The onset of particle formation (≥ 1 µm) was found to depend on the process conditions. Moreover, beyond the onset condition, the sizes of the particles increased as the pH decreased or the salt concentration increased; the total volume of the particles formed (≥ 1 µm) followed the same trend. The results indicate that electrostatics influence the particle formation significantly due to the ionisable phenolic and carboxylic groups on kraft lignin, in a wide range of conditions: 1-4 mol Na+/kg water and pH 13-4. The temperature dependency was also significant (45-77 °C): the particles were largest at 77 °C whilst at 45 °C, the system even underwent gelation at some conditions (pH 9, 1 M Na+). Additionally, the presence of xylan during co-precipitation with kraft lignin (5 g / 95 g lignin) retarded the build-up of agglomerates, with a larger effect being observed at 77 °C than at 65 °C. The xylan was found to be distributed evenly in the precipitated lignin.
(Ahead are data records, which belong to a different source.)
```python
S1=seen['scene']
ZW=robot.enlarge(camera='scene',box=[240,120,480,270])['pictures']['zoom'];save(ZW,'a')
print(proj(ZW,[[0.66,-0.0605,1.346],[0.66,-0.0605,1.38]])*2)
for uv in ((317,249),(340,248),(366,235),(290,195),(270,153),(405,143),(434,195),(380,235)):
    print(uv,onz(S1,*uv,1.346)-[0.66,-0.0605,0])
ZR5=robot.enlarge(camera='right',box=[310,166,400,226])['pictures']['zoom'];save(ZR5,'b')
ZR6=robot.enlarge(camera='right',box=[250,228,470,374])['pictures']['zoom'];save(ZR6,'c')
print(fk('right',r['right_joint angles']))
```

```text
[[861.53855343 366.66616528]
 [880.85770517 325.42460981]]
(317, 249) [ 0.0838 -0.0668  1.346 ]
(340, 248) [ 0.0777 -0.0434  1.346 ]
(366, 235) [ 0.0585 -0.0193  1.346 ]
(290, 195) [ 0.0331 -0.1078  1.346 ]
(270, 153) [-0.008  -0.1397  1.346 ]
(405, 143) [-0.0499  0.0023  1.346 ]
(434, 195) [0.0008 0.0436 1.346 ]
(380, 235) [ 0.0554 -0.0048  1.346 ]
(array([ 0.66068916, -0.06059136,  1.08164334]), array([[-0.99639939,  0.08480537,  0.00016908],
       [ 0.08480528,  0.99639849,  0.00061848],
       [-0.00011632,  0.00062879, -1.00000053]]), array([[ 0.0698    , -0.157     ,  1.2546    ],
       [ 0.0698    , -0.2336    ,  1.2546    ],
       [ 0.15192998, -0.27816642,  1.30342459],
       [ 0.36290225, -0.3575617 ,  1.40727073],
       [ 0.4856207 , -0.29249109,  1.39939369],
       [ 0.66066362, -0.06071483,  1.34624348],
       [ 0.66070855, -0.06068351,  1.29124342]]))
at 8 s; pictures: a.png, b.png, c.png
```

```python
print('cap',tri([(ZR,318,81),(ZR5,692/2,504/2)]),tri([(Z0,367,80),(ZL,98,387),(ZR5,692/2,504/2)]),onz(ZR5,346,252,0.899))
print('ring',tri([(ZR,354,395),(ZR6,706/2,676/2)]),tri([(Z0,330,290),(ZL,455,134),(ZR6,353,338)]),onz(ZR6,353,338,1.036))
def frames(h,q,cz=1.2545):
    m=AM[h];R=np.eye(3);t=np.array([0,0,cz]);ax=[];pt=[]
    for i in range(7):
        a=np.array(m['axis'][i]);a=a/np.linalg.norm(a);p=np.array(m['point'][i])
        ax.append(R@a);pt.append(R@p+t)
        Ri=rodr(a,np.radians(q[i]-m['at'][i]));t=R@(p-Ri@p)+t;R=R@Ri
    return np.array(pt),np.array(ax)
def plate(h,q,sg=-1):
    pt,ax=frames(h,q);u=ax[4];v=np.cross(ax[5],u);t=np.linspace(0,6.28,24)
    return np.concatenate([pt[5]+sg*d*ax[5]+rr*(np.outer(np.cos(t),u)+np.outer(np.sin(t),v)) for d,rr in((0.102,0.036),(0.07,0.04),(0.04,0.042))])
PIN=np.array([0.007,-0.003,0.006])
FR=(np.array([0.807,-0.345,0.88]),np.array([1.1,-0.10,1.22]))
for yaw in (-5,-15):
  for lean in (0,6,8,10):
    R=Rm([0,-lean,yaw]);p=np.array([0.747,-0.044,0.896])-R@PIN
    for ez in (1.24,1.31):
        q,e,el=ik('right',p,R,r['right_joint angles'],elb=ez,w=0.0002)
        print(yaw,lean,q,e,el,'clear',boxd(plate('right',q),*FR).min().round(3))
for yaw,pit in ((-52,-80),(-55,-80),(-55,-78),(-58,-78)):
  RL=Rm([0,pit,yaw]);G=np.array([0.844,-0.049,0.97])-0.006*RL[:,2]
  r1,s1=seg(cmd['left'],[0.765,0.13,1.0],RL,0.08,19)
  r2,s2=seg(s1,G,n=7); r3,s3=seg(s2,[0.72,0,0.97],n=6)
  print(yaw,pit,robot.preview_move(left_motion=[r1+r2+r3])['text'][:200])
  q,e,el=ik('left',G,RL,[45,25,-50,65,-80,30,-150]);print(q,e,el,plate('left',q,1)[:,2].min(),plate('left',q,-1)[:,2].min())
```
Numerical predictions of the dispersion stability of kraft lignin nanoparticles (10-1000 nm) were made using a modified Poisson-Boltzmann model within the DLVO framework. For NaCl solutions, the predictions agreed reasonably well with the onsets of particle formation (> 1 µm) found experimentally. They were, however, less accurate for sodium sulphate based aqueous solutions, although they predicted the same anionic relative salting-out ability observed in the experiments (i.e. Cl > Sulphate) at high salt concentrations (2-4 M Na+).
modified Poisson-Boltzmann model
particle size distribution
pair interactions
kraft lignin
acid precipitation
in situ measurements
Author
Tor Sewring
Chalmers, Chemistry and Chemical Engineering, Chemical Technology
Sewring, Tor; Theliander, Hans Acid precipitation of kraft lignin from aqueous solutions: The influence of anionic specificity and salt concentration level
Acid Precipitation of Kraft Lignin from Aqueous Solutions: The Influence of pH, Temperature, and Xylan
Journal of Wood Chemistry and Technology,;Vol. 39(2019)p. 1-13
Journal article
Predictions of Pair Interaction Potentials between Kraft Lignin Macromolecules in Black Liquors by Utilization of a Modified Poisson−Boltzmann Approach
Industrial & Engineering Chemistry Research,;Vol. 58(2019)p. 3427-3439
Journal article
A STUDY OF KRAFT LIGNIN ACID PRECIPITATION IN AQUEOUS SOLUTIONS USING FOCUSED BEAM REFLECTANCE MEASUREMENT (FBRM (R))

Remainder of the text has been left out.